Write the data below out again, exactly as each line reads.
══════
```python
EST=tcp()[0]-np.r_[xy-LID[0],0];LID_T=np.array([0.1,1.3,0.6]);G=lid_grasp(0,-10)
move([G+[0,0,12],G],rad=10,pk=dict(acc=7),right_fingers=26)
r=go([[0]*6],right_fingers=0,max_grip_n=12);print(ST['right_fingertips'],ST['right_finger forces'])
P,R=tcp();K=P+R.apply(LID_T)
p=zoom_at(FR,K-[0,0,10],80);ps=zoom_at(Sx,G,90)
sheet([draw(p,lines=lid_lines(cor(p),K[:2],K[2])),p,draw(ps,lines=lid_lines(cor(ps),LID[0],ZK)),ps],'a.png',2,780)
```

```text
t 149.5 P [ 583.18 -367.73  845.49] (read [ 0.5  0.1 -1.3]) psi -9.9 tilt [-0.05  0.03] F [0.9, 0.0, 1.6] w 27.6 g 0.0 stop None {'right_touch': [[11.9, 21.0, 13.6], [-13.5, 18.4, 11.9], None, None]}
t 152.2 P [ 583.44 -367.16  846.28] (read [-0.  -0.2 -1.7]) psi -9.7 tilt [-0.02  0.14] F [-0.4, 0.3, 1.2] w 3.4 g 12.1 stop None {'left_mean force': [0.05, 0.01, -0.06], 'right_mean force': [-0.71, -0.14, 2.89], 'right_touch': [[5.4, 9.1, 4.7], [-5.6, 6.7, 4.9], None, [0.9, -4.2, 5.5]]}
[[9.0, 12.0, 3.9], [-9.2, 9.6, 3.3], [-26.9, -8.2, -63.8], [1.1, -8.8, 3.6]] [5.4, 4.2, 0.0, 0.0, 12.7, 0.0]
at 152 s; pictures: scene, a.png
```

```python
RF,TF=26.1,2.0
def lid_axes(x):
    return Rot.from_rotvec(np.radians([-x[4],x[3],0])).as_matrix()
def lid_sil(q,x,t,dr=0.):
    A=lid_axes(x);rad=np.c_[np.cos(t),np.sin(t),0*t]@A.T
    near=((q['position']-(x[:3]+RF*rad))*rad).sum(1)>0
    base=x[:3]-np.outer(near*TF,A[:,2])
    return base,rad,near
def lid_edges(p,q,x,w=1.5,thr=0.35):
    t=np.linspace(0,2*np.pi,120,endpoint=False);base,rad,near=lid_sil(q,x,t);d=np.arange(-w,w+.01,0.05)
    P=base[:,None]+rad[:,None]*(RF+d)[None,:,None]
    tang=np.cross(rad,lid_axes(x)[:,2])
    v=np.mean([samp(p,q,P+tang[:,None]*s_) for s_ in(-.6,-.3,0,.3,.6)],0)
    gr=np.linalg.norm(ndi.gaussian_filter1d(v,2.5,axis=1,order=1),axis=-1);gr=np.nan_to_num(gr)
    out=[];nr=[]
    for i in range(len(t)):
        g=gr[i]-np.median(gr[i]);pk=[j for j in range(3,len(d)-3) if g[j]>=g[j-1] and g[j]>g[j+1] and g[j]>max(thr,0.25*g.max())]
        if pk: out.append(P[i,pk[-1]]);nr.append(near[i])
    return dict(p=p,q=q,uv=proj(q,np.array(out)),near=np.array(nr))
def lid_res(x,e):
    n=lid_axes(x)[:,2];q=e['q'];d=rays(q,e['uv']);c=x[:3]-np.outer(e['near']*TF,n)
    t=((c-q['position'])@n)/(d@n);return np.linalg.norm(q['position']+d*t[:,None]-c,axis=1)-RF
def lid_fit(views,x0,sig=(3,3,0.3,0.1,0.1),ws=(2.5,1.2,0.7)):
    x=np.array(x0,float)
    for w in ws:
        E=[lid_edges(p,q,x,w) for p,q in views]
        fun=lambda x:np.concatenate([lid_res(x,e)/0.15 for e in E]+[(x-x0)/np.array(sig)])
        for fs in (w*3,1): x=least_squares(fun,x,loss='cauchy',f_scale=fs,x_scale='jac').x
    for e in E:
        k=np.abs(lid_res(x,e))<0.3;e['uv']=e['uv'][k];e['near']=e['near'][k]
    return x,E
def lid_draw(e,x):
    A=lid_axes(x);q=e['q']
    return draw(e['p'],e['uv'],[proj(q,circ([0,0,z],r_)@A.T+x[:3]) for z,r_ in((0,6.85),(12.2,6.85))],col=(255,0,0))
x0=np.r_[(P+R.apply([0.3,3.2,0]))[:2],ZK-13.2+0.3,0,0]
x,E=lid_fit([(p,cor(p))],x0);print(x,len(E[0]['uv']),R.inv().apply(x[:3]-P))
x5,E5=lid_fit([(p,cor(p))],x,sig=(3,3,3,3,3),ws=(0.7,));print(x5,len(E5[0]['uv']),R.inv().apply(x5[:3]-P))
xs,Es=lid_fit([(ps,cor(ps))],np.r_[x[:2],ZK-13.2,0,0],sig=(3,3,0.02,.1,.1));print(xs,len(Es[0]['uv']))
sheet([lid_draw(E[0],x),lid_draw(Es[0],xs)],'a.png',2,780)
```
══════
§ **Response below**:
```python
EST=tcp()[0]-np.r_[xy-LID[0],0];LID_T=np.array([0.1,1.3,0.6]);G=lid_grasp(0,-10)
move([G+[0,0,12],G],rad=10,pk=dict(acc=7),right_fingers=26)
r=go([[0]*6],right_fingers=0,max_grip_n=12);print(ST['right_fingertips'],ST['right_finger forces'])
P,R=tcp();K=P+R.apply(LID_T)
p=zoom_at(FR,K-[0,0,10],80);ps=zoom_at(Sx,G,90)
sheet([draw(p,lines=lid_lines(cor(p),K[:2],K[2])),p,draw(ps,lines=lid_lines(cor(ps),LID[0],ZK)),ps],'a.png',2,780)
```

```text
t 149.5 P [ 583.18 -367.73  845.49] (read [ 0.5  0.1 -1.3]) psi -9.9 tilt [-0.05  0.03] F [0.9, 0.0, 1.6] w 27.6 g 0.0 stop None {'right_touch': [[11.9, 21.0, 13.6], [-13.5, 18.4, 11.9], None, None]}
t 152.2 P [ 583.44 -367.16  846.28] (read [-0.  -0.2 -1.7]) psi -9.7 tilt [-0.02  0.14] F [-0.4, 0.3, 1.2] w 3.4 g 12.1 stop None {'left_mean force': [0.05, 0.01, -0.06], 'right_mean force': [-0.71, -0.14, 2.89], 'right_touch': [[5.4, 9.1, 4.7], [-5.6, 6.7, 4.9], None, [0.9, -4.2, 5.5]]}
[[9.0, 12.0, 3.9], [-9.2, 9.6, 3.3], [-26.9, -8.2, -63.8], [1.1, -8.8, 3.6]] [5.4, 4.2, 0.0, 0.0, 12.7, 0.0]
at 152 s; pictures: scene, a.png
```

```python
RF,TF=26.1,2.0
def lid_axes(x):
    return Rot.from_rotvec(np.radians([-x[4],x[3],0])).as_matrix()
def lid_sil(q,x,t,dr=0.):
    A=lid_axes(x);rad=np.c_[np.cos(t),np.sin(t),0*t]@A.T
    near=((q['position']-(x[:3]+RF*rad))*rad).sum(1)>0
    base=x[:3]-np.outer(near*TF,A[:,2])
    return base,rad,near
def lid_edges(p,q,x,w=1.5,thr=0.35):
    t=np.linspace(0,2*np.pi,120,endpoint=False);base,rad,near=lid_sil(q,x,t);d=np.arange(-w,w+.01,0.05)
    P=base[:,None]+rad[:,None]*(RF+d)[None,:,None]
    tang=np.cross(rad,lid_axes(x)[:,2])
    v=np.mean([samp(p,q,P+tang[:,None]*s_) for s_ in(-.6,-.3,0,.3,.6)],0)
    gr=np.linalg.norm(ndi.gaussian_filter1d(v,2.5,axis=1,order=1),axis=-1);gr=np.nan_to_num(gr)
    out=[];nr=[]
    for i in range(len(t)):
        g=gr[i]-np.median(gr[i]);pk=[j for j in range(3,len(d)-3) if g[j]>=g[j-1] and g[j]>g[j+1] and g[j]>max(thr,0.25*g.max())]
        if pk: out.append(P[i,pk[-1]]);nr.append(near[i])
    return dict(p=p,q=q,uv=proj(q,np.array(out)),near=np.array(nr))
def lid_res(x,e):
    n=lid_axes(x)[:,2];q=e['q'];d=rays(q,e['uv']);c=x[:3]-np.outer(e['near']*TF,n)
    t=((c-q['position'])@n)/(d@n);return np.linalg.norm(q['position']+d*t[:,None]-c,axis=1)-RF
def lid_fit(views,x0,sig=(3,3,0.3,0.1,0.1),ws=(2.5,1.2,0.7)):
    x=np.array(x0,float)
    for w in ws:
        E=[lid_edges(p,q,x,w) for p,q in views]
        fun=lambda x:np.concatenate([lid_res(x,e)/0.15 for e in E]+[(x-x0)/np.array(sig)])
        for fs in (w*3,1): x=least_squares(fun,x,loss='cauchy',f_scale=fs,x_scale='jac').x
    for e in E:
        k=np.abs(lid_res(x,e))<0.3;e['uv']=e['uv'][k];e['near']=e['near'][k]
    return x,E
def lid_draw(e,x):
    A=lid_axes(x);q=e['q']
    return draw(e['p'],e['uv'],[proj(q,circ([0,0,z],r_)@A.T+x[:3]) for z,r_ in((0,6.85),(12.2,6.85))],col=(255,0,0))
x0=np.r_[(P+R.apply([0.3,3.2,0]))[:2],ZK-13.2+0.3,0,0]
x,E=lid_fit([(p,cor(p))],x0);print(x,len(E[0]['uv']),R.inv().apply(x[:3]-P))
x5,E5=lid_fit([(p,cor(p))],x,sig=(3,3,3,3,3),ws=(0.7,));print(x5,len(E5[0]['uv']),R.inv().apply(x5[:3]-P))
xs,Es=lid_fit([(ps,cor(ps))],np.r_[x[:2],ZK-13.2,0,0],sig=(3,3,0.02,.1,.1));print(xs,len(Es[0]['uv']))
sheet([lid_draw(E[0],x),lid_draw(Es[0],xs)],'a.png',2,780)
```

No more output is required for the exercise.